So ladies, fish, and gentlemen, start your comments.....
Sorry Ralph, but I don't think this proposal will work, at least, not in the US. There are several reasons:

1. It's based on the assumption that the Copyright Office can be contacted and will have a record of who owns a copyright. But laws based on any sort of assumption just don't work. There can be no room for assumptions. Maybe if your law required the copyright holder to input and maintain their own copyright for it to be valid. It seems to me best if the record of copyrights are kept public through an on-line database, then you could avoid this. But if you leave it to the Government to input and maintain that database, the record will be out-of-date as soon as the interests deem it safe.

2. In the US it's a violation of Federal law for the Government to make a profit and has been since the 1940s. At that time some "lefty" Democrats wanted the Government to invest part of the Social Security Trust in stocks and bonds rather than entirely in the special US Government bonds--claiming the system of buying bonds taxes the people twice for the same thing: first when they pay the Soc Sec tax, then again when people retire and the Government has to pay off the principle and interest on those Government bonds. Wall Street didn't like the proposal and tied it to a Red Scare. Anyway, no plan involving profit by the US Government will fly: completely taboo.
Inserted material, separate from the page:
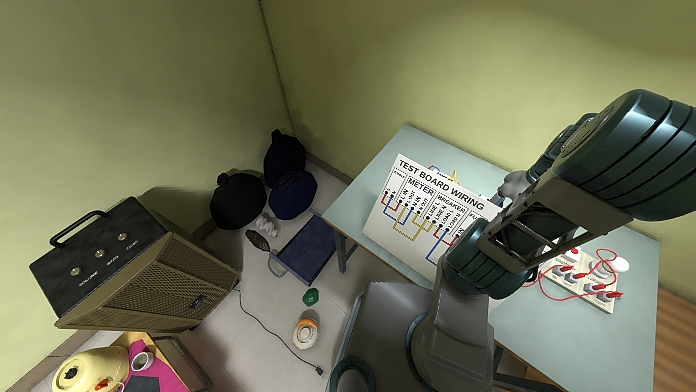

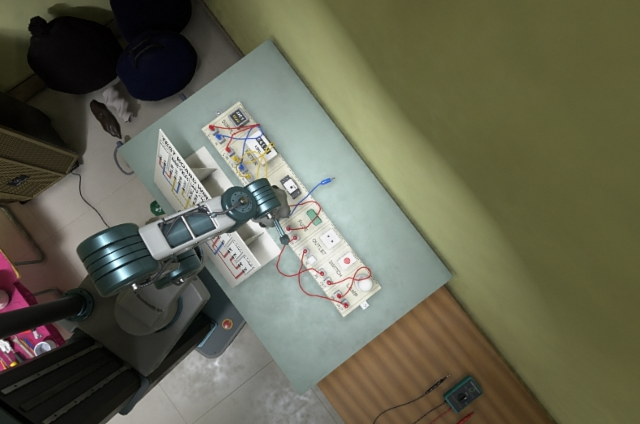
3. When companies go bankrupt, the copyrights they hold may be the only thing of value left. Creditors won't like that part of your proposal at all and government is on thin ice trying to take control of this type of property. (The government can seize real estate because all you actually own when you buy land is a reversible free-hold to use it: all the nation's land belongs to the sovereign and governments can't divest themselves of sovereignty, but that only applies to the nation's land. The Government has no such power with other forms of property.)

You could use the copyright charges against the cost to maintain the database, tying maintenance charges against actual costs of hardware and bandwidth, and maybe the labor to manage it, but safer if the law put unclaimed copyrights in the public domain. That way you encourage copyright claimants to be sure the enterprise stays funded.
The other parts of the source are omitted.